He says he always wanted to write a novel but realised, aged 70, that he would never write one that would be published.

“At the same time, I decided I would never win Wimbledon. There are some things you can’t do. One day this voice came into my head and just said ‘dark, dark, dark, they all go into the dark’… I just ignored it and ignored it and it went on for weeks.

“I thought it extremely odd and couldn’t understand why it should be in my head. I sat down at the computer and started it writing it to see what else happened. All of a sudden I was inhabited by this character who turned out to be James Darke.”

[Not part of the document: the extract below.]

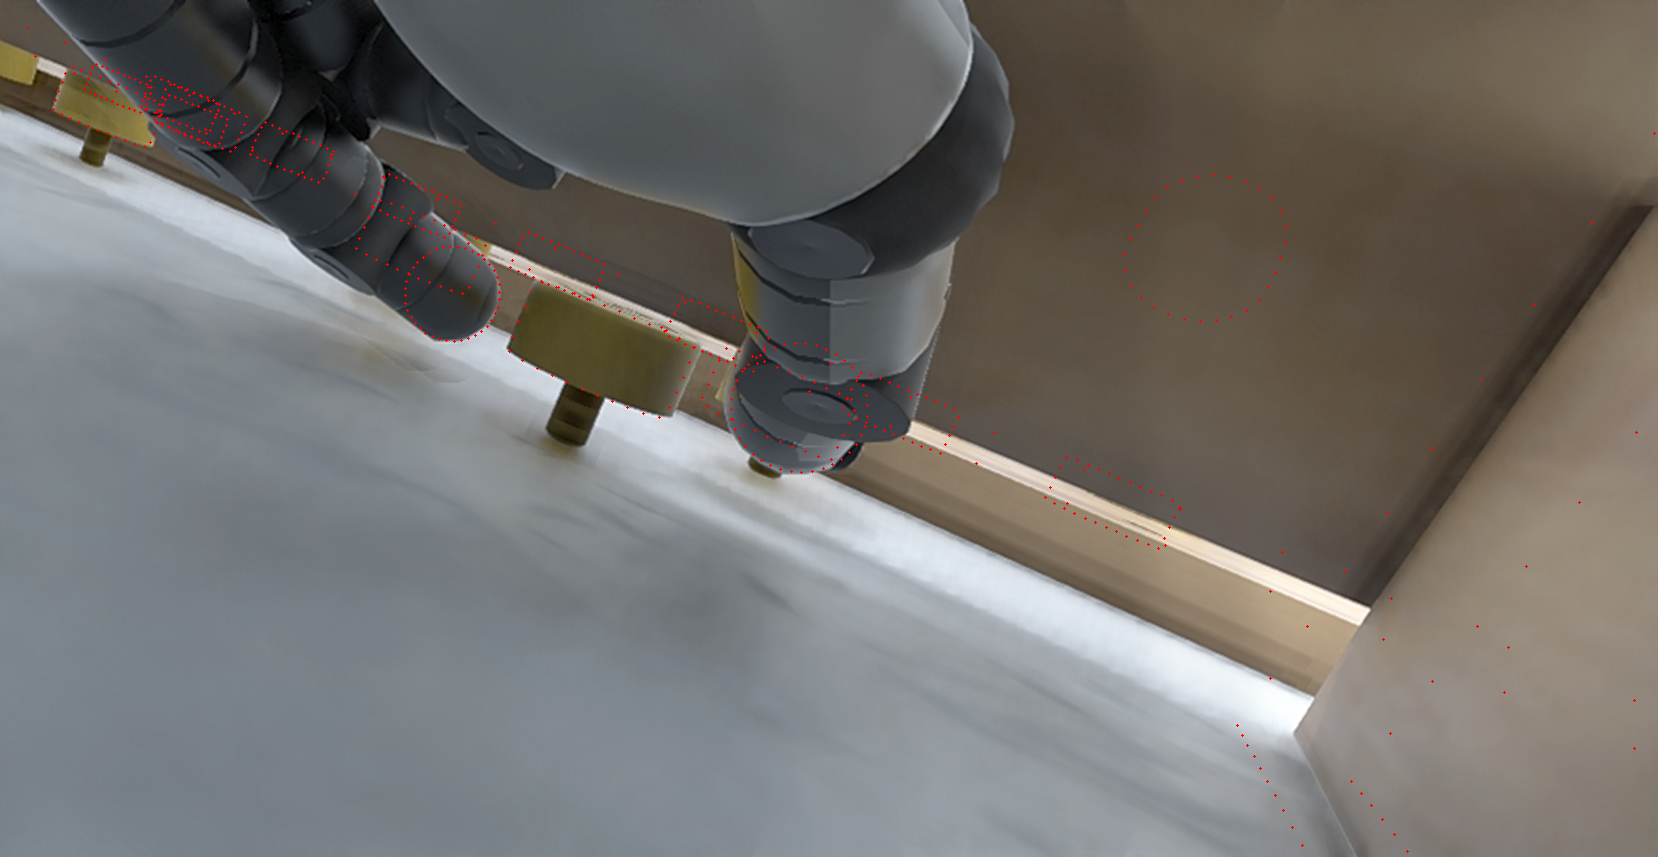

Rather than seeing it as a creative pursuit, Gekoski says he was trying to exorcise the voice that had began talking in his head.

“I simply wanted it to go away and it was only after a couple months, when I had written 30-40,000 words, that I thought this is some sort of fiction. If you’d said to me at the time, is it a novel? I would’ve said do not say that, please do not say that otherwise I’ll seize up completely and I won’t be able to write it.”

Once he knew he was in the throes of writing a novel, he says the best advice he received was to not think about publishing and certainly not to think about winning awards – just to focus on finishing it.

After two degrees at Oxford, a period of university level teaching, judging prizes and collecting books, Gekoski says he’s somewhat ‘pickled’ by literature.

“In some ways, I’m sick of it. I’m sick of high-literature, I’m bored by the fascination and obeisance that we pay to the great literary masters and what James Darke allowed me to do – because I haven’t got the courage to do it in my own voice – is to say, rubbish! Actually a lot of Keats is rubbish, a lot of George Elliott is rubbish, I can’t stand T.S Elliott, and to make that poignant.”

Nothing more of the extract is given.